= LyricaFest =

LyricaFest is an annual chamber music festival held in Lincoln, Massachusetts. This festival is part of Lyrica Boston Inc., a 501 (c)(3) not-for profit educational and performance corporation. Lyricafest was founded in 2000 by violinist/violist Laura Bossert and cellist Terry King. Every year 35 participants from conservatories and colleges throughout the United States and abroad, come together for a two-week workshop. The faculty includes Laura Bossert, Terry King and violinist/violist Paula Majerfeld.
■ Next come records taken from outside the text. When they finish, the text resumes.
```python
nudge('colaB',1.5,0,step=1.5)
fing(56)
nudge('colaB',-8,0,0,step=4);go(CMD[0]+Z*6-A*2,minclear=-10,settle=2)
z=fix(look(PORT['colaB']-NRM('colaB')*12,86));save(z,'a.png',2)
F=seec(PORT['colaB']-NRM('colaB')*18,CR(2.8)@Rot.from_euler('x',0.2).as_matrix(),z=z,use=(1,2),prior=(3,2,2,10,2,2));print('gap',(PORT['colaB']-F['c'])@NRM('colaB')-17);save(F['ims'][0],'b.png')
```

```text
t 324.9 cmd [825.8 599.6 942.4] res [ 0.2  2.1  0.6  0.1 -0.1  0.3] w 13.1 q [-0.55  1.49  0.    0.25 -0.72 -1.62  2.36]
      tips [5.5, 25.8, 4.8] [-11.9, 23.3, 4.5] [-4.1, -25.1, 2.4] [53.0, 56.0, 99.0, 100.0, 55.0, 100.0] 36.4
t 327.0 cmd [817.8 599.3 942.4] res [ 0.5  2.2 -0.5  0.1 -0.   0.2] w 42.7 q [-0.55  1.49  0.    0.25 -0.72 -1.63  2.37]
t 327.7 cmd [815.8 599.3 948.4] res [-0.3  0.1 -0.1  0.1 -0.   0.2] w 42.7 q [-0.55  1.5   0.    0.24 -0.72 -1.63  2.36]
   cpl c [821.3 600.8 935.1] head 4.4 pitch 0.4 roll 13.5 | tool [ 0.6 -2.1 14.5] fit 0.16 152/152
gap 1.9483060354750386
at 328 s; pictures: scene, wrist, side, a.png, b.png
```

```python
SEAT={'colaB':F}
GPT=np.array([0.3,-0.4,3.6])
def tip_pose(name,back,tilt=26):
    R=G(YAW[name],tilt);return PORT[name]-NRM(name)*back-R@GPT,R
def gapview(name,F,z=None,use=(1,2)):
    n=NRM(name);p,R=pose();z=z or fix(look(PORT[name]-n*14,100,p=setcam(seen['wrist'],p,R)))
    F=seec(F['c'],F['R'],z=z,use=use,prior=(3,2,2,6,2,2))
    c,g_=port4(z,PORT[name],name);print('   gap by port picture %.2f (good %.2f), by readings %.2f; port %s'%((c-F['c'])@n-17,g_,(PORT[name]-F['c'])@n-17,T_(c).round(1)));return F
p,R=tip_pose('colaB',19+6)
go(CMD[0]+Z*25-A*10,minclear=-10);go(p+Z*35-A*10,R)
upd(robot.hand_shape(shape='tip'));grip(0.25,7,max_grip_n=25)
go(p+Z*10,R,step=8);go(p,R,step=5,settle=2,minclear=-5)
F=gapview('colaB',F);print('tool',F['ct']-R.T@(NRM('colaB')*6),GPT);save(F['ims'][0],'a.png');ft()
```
Lyricafest was featured in a documentary in 2009, The Sound of Character, produced by HawkFinn Production.

== Guest artists ==
LyricaFest welcomes guest artists every year to give chamber coachings and masterclasses, previous guest artists have been Roger Tapping, William Preucil, Natasha Brofsky, Joseph Kalichstein, Lawrence Dutton, Pamela Frank, Laura Goldberg, Martin Perry.

== Notable alumni ==
Neave Piano Trio, Hausmann Quartet, Alturas Duo, A Far Cry, Vox 4 String Quartet, Ashley Vandiver, Andrew Eng, Russell Wilson, Min-Jeong Koh, Jeremy Harmen, and John Richards.